= Eustratius of Constantinople =

Eustratius or Eustratios (Εὐστράτιος; 582–602) was a hagiographer, theologian and priest of Hagia Sophia in Constantinople.

Eustratios was a native of Melitene. He was a pupil of Patriarch Eutychius of Constantinople (552–565, 577–582), whose biography he wrote. It is a basically factual account, although not lacking in rhetorical flourish. It is an important source for the Second Council of Constantinople (553) and for Eutychius' exile in Amaseia (565–577).

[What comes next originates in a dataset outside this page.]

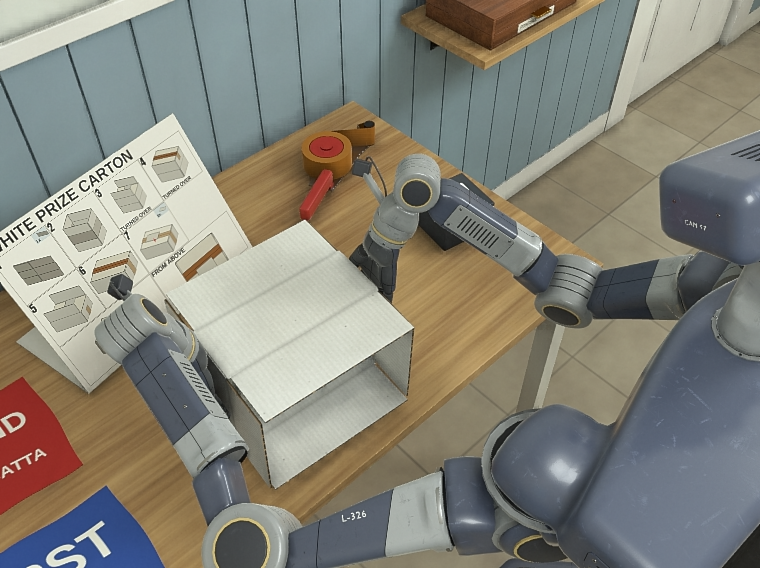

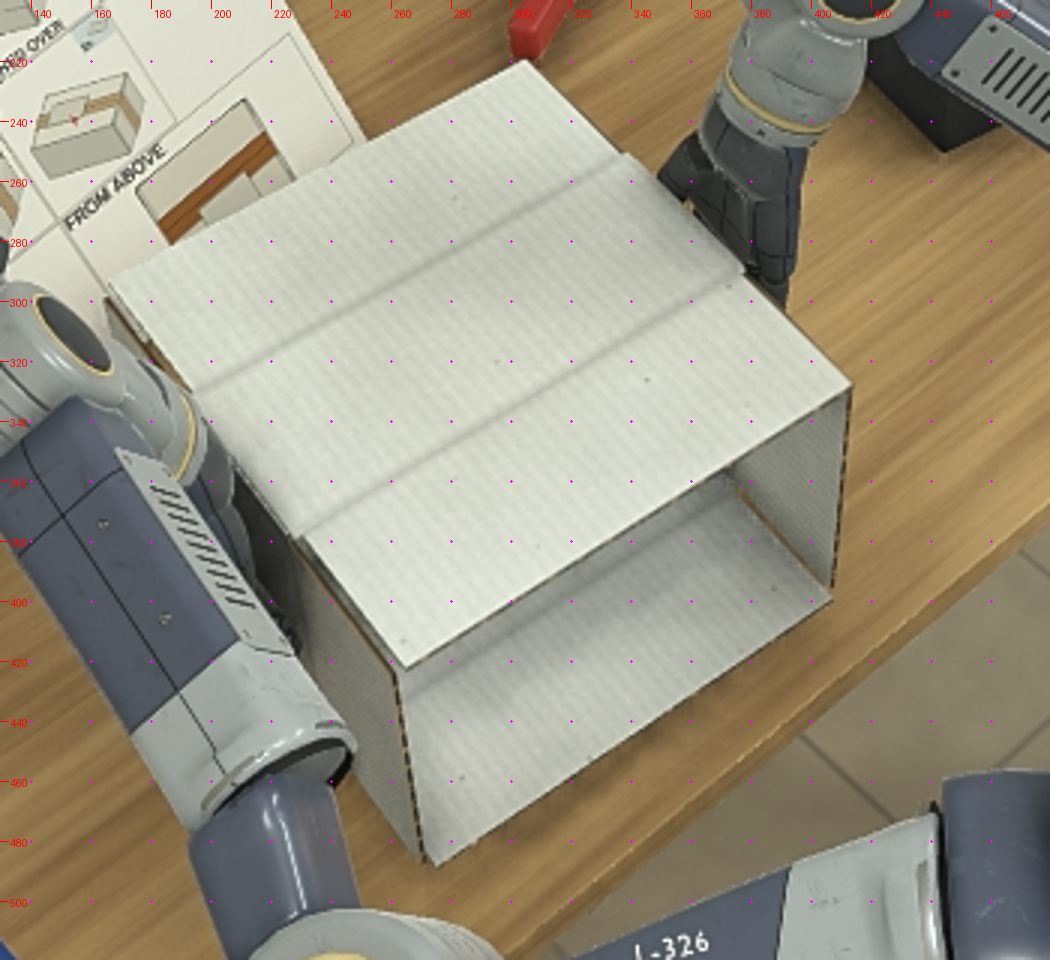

In 602, Eustratios finished a biography of the Persian Christian saint Golinduch. He devotes special attention to the role of Bishop Domitian of Melitene in the diplomacy between the Byzantine Empire and the Persian Empire. Domitian was one of his chief informants on the life of Golinduch.

Eustratios also wrote a tract against belief in soul sleep entitled A Refutation of Those Who Say That the Souls of the Dead Are Not Active and Receive No Benefit from the Prayers and Sacrifices Made for Them to God. A Latin translation of this work De statu animarum post mortem was reprinted in 1841. It was written between 582 and 602, possibly in or about 593–594, when there arose in Constantinople a controversy over some miracles attributed to Euphemia. He responds to arguments that the dead are "incapable of activity" (anenergetoi and apraktoi), by countering that the dead are even more active in death.

Gregory the Great's Dialogues, composed around the same time, deal with similar themes as Eustratios' Refutation. Matthew Dal Santo hypothesises that the two men may have known each other in Constantinople. Other Byzantine writers opposing Christian mortalism were John the Deacon, Niketas Stethatos, Philip Monotropos (Dioptra pp. 210, 220), and Michael Glykas.